At next week’s AGM, it is expected that Emaar will announce a cash dividend of US$ 0.041 per share together with a 10% bonus share issue. This follows a highly successful 2013 when the property developer announced profits of US$ 700 million on revenue of US$ 2.81 billion.

With the 80-day refurbishment of the runways at Dubai International due to start on 01 May, and the subsequent curtailing of some flights, Emirates has announced that it could lose up to US$ 272 million in revenue as it reduces flights to over forty destinations.

A useful indicator of the flourishing MICE sector is the increased activity recorded by Dubai World Trade Centre. In 2013, the number of both trade delegates – over 2.2 million – and the 373 exhibitions showed double digit growth. Nearly 900k of trade visitors came from overseas which has significantly helped growth in the hospitality sector.

April and May are expected to be bumper months for Dubai hotels. Still reeling from the influx of 19.5k Chinese visitors from one company Nu Skin, the industry is gearing up for Easter, the IPL and ATM – all expected to fill the current inventory of 85k rooms. It is estimated that both months will see over 1 million hotel visitors.

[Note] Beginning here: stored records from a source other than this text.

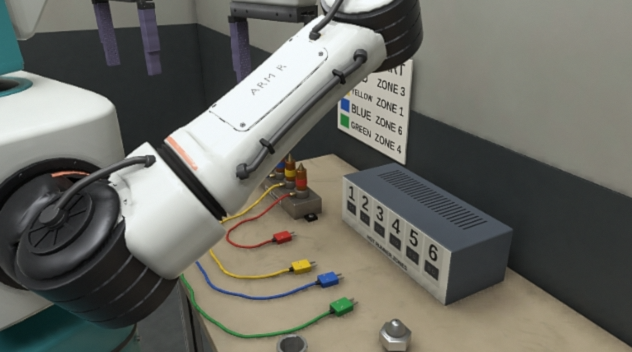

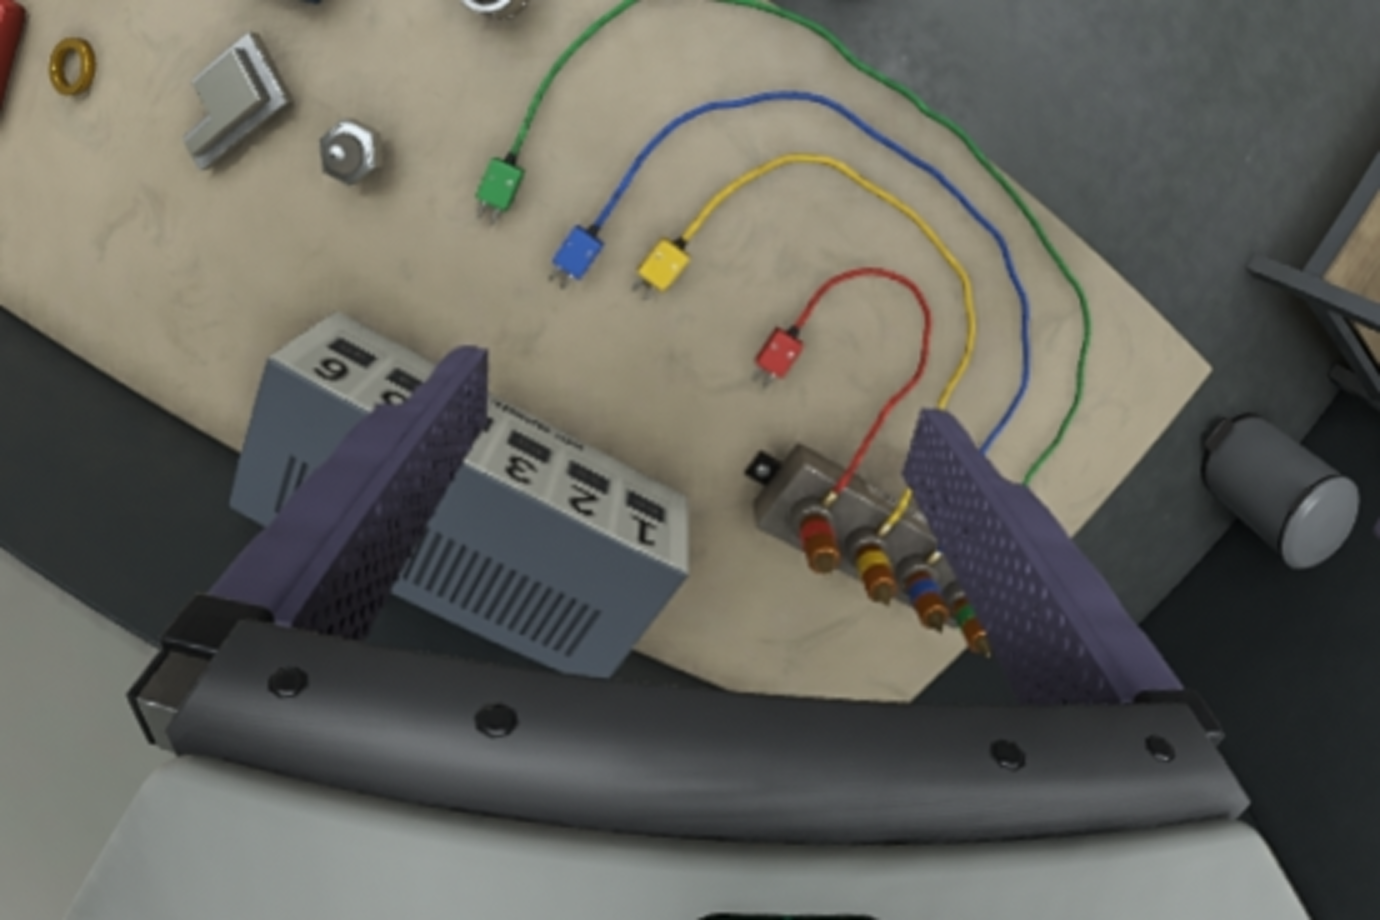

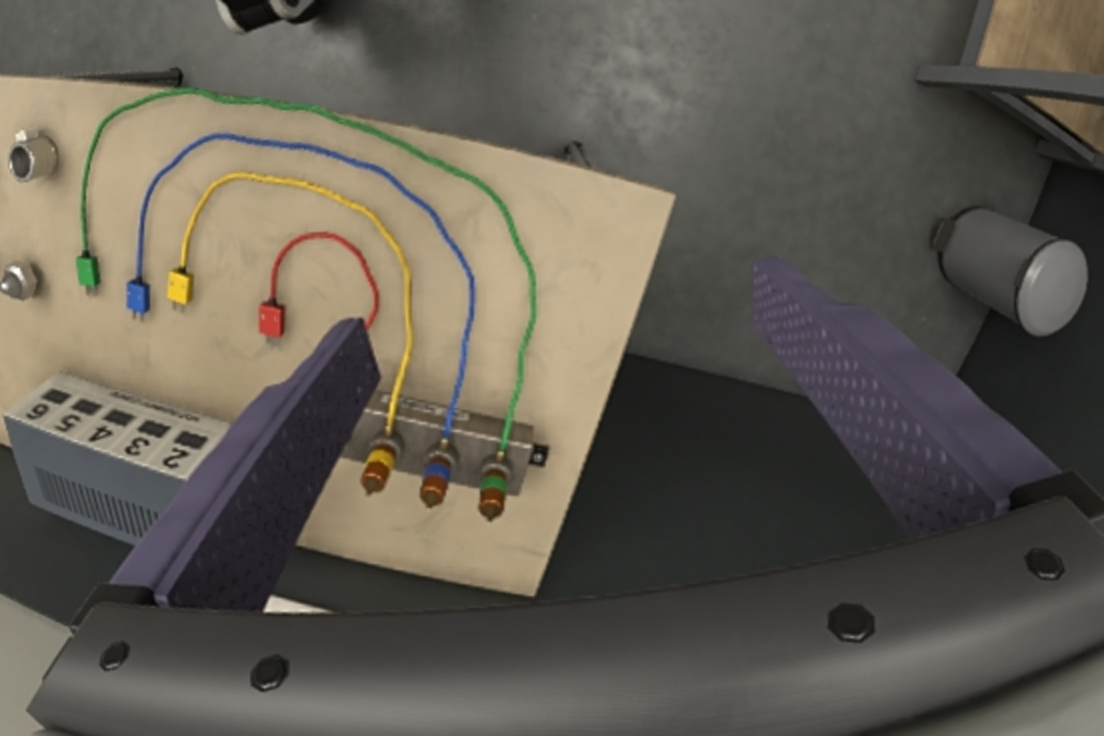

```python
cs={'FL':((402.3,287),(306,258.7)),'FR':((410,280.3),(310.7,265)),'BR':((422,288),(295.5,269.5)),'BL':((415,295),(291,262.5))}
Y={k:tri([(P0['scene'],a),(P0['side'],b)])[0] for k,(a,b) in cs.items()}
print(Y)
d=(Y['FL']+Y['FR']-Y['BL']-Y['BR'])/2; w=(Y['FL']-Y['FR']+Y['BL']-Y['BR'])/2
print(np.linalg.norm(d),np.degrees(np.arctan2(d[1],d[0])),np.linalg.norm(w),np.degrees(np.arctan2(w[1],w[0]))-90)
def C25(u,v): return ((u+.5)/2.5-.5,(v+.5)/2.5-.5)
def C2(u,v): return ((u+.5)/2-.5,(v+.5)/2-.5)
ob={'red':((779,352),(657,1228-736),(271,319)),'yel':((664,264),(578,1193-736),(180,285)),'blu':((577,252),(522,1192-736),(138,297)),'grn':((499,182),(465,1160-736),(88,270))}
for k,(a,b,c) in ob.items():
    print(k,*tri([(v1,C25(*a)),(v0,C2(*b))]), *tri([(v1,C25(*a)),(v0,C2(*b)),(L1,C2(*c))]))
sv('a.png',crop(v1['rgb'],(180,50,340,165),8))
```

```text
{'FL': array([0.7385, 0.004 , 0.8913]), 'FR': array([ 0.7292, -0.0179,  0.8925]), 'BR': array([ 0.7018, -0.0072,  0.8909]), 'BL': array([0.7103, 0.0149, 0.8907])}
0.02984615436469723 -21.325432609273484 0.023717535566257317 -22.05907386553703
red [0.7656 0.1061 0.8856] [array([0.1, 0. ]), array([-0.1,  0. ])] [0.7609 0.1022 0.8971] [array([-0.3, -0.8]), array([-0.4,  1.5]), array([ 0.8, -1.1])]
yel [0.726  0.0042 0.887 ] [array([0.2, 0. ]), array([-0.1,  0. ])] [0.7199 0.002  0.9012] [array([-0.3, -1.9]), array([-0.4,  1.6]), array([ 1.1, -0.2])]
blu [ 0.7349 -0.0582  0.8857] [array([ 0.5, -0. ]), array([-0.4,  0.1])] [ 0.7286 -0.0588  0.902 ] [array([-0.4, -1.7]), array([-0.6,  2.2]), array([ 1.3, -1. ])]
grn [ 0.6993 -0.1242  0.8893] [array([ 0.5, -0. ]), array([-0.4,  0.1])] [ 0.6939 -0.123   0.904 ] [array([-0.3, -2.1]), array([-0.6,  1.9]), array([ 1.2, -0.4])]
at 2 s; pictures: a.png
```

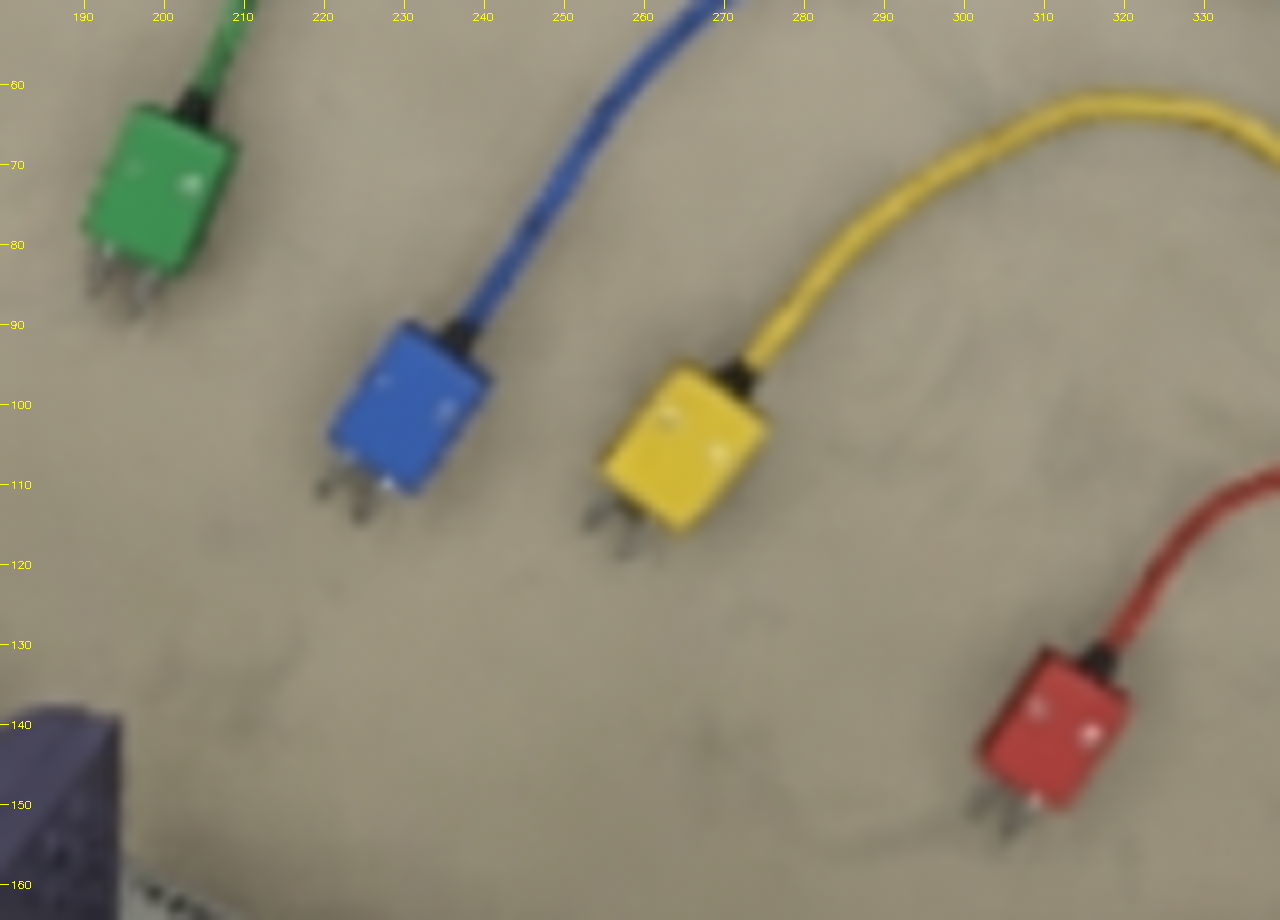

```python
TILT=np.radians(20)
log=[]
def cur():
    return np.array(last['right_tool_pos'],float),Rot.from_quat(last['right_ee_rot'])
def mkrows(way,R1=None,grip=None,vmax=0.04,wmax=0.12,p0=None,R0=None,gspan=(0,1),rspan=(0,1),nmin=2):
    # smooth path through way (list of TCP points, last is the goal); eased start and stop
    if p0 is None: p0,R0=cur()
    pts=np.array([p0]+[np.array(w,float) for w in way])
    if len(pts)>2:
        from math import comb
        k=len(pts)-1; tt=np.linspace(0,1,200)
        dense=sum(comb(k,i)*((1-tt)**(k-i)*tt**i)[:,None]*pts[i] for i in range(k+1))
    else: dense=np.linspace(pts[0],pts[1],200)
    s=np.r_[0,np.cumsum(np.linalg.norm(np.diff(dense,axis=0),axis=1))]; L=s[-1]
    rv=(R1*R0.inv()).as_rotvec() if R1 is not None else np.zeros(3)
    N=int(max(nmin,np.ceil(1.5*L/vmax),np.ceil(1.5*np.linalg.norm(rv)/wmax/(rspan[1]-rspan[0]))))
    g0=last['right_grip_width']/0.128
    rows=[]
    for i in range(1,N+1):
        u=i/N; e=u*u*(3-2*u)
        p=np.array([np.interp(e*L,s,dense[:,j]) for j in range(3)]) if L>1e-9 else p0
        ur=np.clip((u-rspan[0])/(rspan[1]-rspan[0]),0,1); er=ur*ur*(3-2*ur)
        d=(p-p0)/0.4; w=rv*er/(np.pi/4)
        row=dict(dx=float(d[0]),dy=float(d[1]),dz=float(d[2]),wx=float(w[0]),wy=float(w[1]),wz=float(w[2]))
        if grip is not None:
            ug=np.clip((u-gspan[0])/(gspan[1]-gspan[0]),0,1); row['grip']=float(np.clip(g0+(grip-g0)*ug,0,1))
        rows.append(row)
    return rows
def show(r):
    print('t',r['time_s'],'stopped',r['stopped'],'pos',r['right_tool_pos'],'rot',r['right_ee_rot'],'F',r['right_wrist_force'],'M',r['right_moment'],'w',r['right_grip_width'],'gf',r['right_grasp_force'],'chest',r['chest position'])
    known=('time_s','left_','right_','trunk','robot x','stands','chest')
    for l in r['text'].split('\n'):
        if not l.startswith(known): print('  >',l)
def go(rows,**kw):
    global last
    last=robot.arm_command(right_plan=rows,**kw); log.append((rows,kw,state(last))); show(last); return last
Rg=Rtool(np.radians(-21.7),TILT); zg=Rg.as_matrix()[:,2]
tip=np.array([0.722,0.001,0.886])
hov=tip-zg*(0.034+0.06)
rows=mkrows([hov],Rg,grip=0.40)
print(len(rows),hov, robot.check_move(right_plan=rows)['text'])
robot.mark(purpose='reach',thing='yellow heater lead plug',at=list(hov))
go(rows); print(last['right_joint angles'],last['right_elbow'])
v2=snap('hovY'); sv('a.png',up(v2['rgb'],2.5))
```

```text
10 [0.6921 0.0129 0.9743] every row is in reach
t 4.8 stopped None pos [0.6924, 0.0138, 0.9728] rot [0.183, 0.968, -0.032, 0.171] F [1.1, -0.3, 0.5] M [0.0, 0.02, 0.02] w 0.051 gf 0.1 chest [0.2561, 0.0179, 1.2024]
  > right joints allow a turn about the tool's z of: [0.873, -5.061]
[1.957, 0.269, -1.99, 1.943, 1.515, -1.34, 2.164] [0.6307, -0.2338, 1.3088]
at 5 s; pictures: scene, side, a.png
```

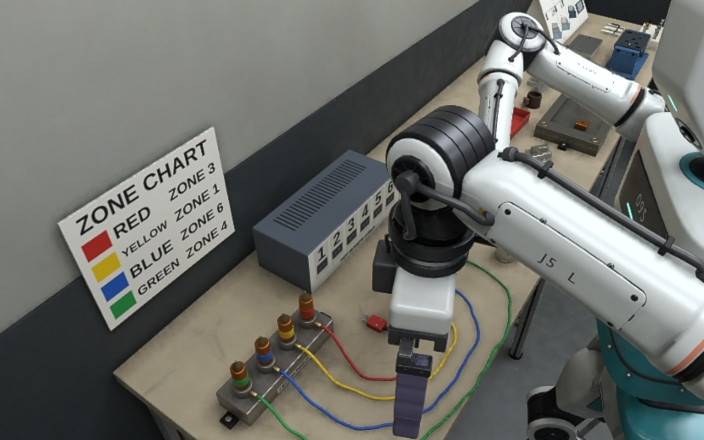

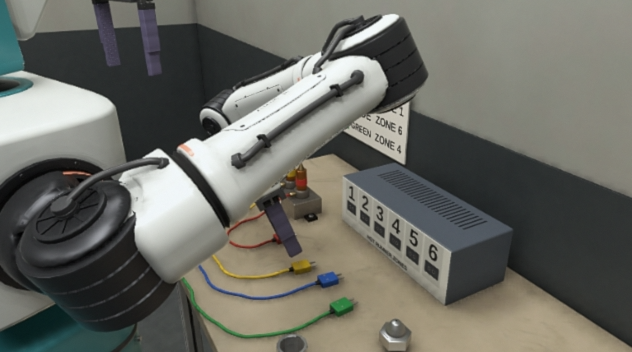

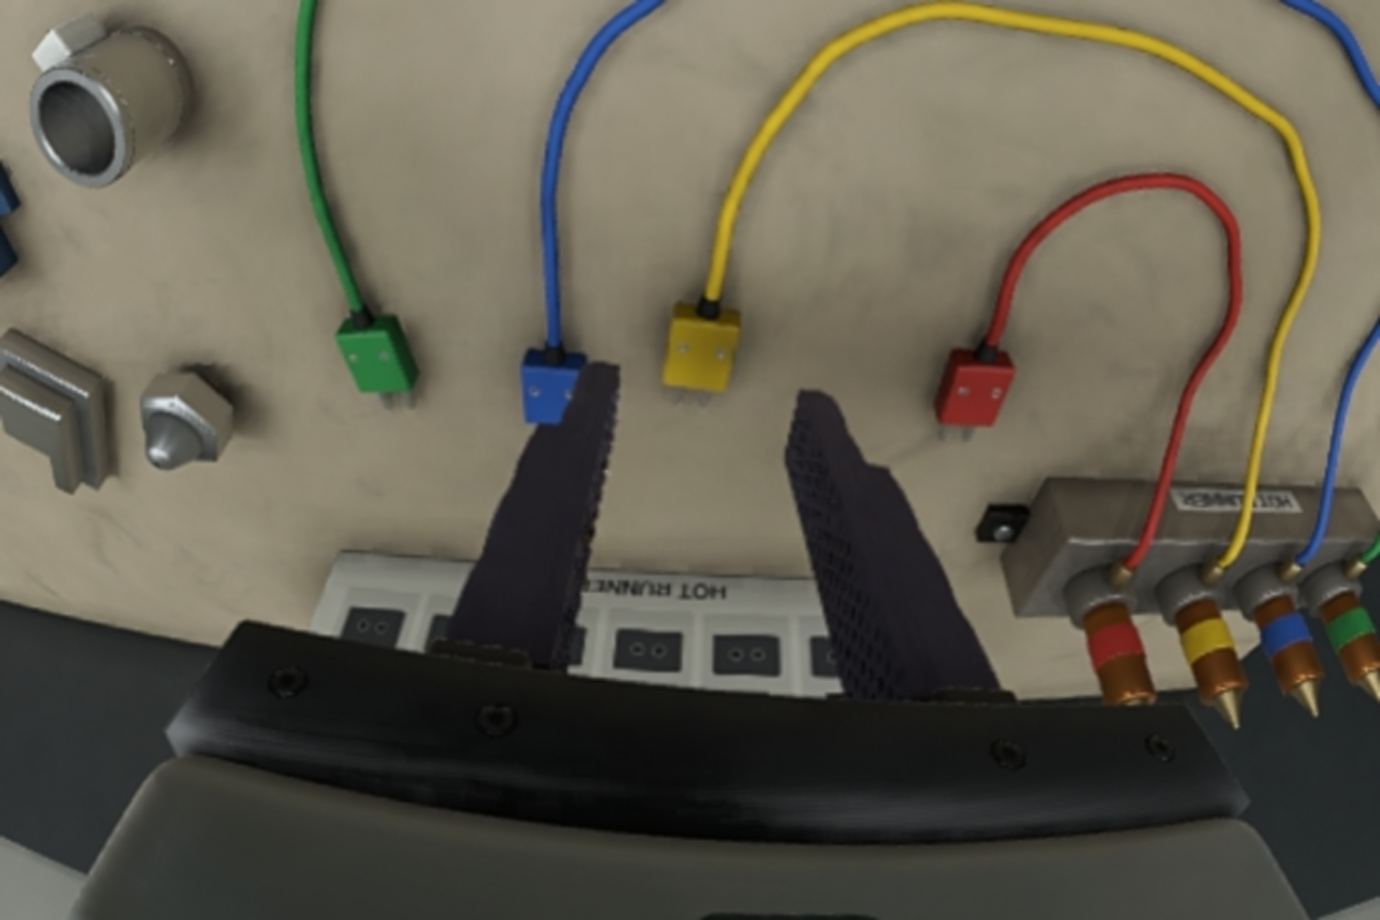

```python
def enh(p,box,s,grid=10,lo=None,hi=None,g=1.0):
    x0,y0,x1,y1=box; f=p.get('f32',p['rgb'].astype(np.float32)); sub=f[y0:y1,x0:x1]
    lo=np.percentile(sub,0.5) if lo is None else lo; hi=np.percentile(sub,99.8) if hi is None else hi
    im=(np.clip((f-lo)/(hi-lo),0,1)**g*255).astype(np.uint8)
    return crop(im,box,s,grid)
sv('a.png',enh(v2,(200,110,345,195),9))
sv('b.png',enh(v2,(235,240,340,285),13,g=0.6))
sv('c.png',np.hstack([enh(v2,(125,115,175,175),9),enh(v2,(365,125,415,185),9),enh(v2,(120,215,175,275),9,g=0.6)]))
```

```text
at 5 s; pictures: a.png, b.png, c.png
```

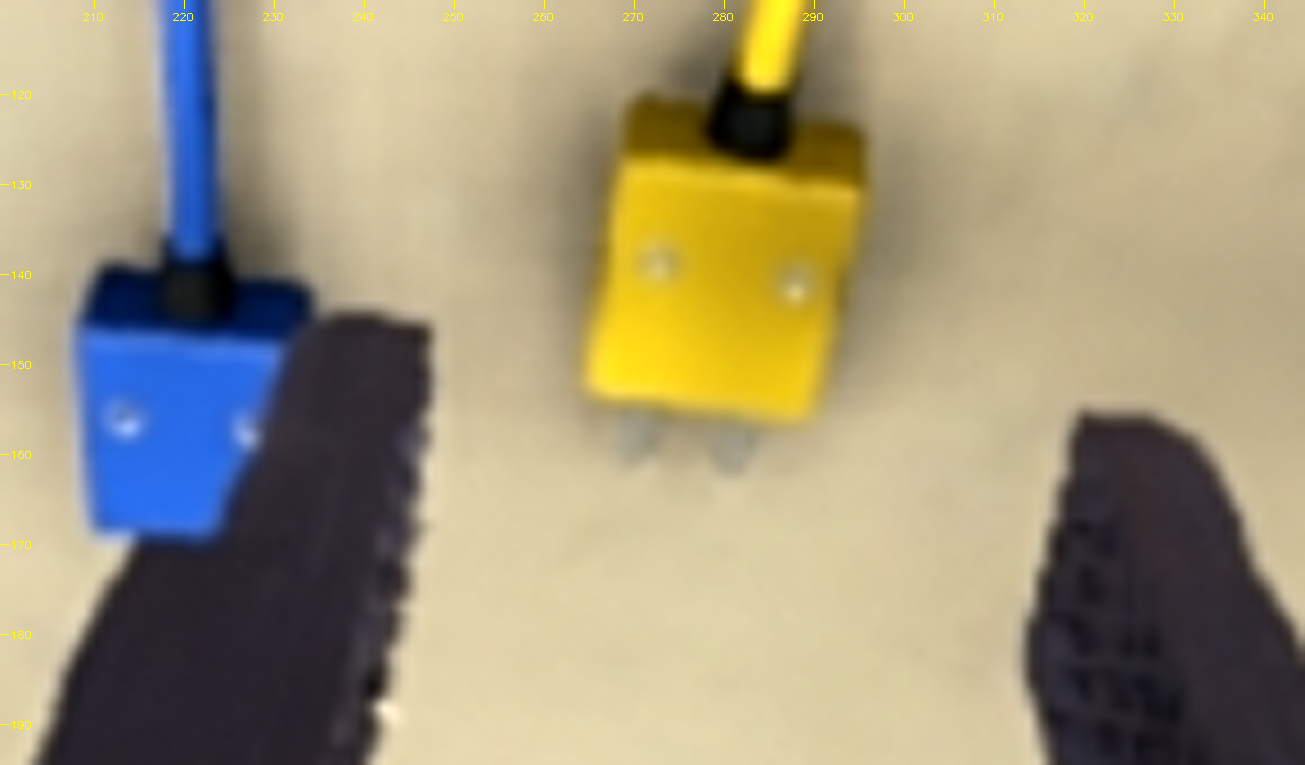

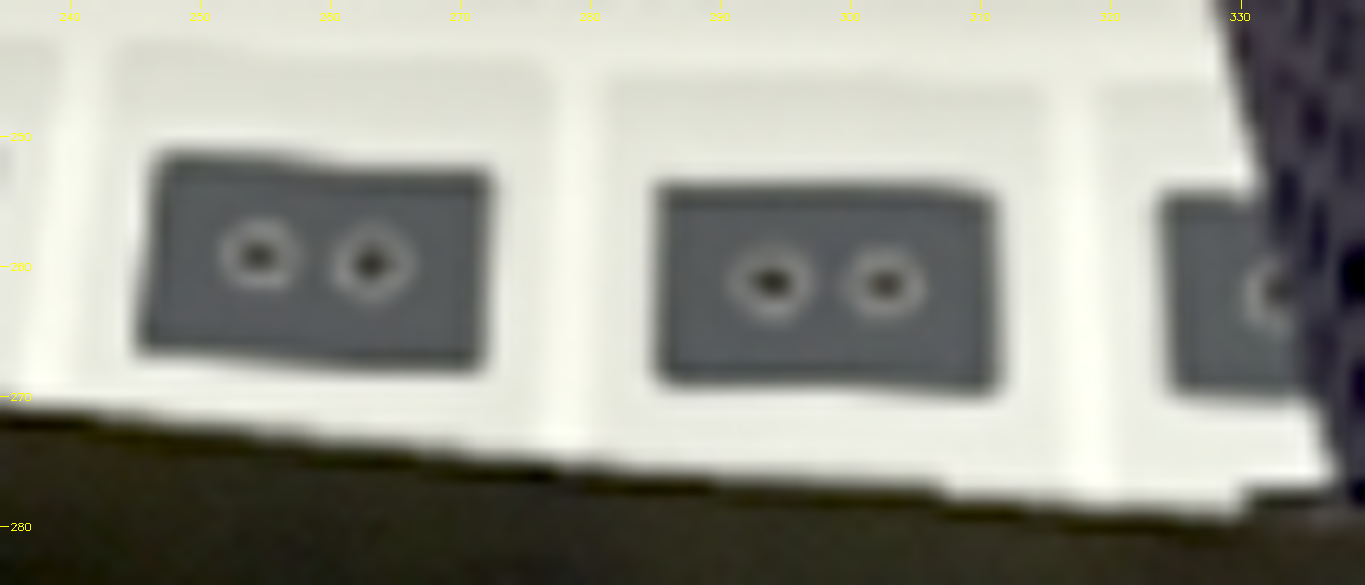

Inflation figures for both the UAE and Dubai continue to edge northwards which many expect to reach 3% by the end of the year, compared to 1.1% last year. Even then, the figures will be on the low side as home rents and education fees escalate at a much higher level.

Latest figures from Dubai Exports show that the fragrance, beauty and fashion-related industry is now worth in excess of US$ 56.1 billion – up over 8.0% on the year. By far the largest contributor was fashion which accounted for US$ 52.6 billion in 2013. Both the fragrance and cosmetics sectors showed double digit growth to US$ 1.50 billion and US$ 2.00 billion respectively. This week two new industry bodies – Fashion Group Arabia and Cosmetics Foundation Arabia – have been established.

The DFM had a relatively quiet week up only 0.04% from its Sunday opening of 4744 points to close on Thursday at 4762. Bellwether stocks, Emaar and Arabtec, were trading at US$ 2.79 and US$ 1.90 respectively. No wonder the market is currently the best performing bourse in the world already 41.31% up this year from its 01 January opening of 3370 points. More good news is imminent as the DFM is set to be reclassified to emerging market status in May which will result in extra liquidity entering the local market.

Certain European countries are facing difficulties in meeting their financial obligations. Portugal received a US$ 1.17 billion IMF / EU /ECB bailout payment this week which brings the total of the rescue package to US$ 25.7 billion over the past three years. The programme should have terminated in May but has been extended.

Meanwhile Italy has requested a further year to reach budget targets set as a condition for earlier funds. The country continues to struggle as its 2014 fiscal deficit is expected to reach 2.6% of GDP and its public debt is a massive US$ 2.9 trillion or the equivalent of 134.9% of GDP. The past three prime ministers, Berlusconi, Monti and Renzi promised balanced budgets by 2013, 2015 and 2016 respectively; 2020 is a more realistic assumption.

Greece’s unemployment rate continues at around the 28% level whilst its debt stands at 175% of GDP. There cannot be any sort of recovery there until steady economic growth returns to the country.

There is no doubt that things will have to get better not only for these three countries but most others in the eurozone. For too long now, they have been Livin’ On The Edge.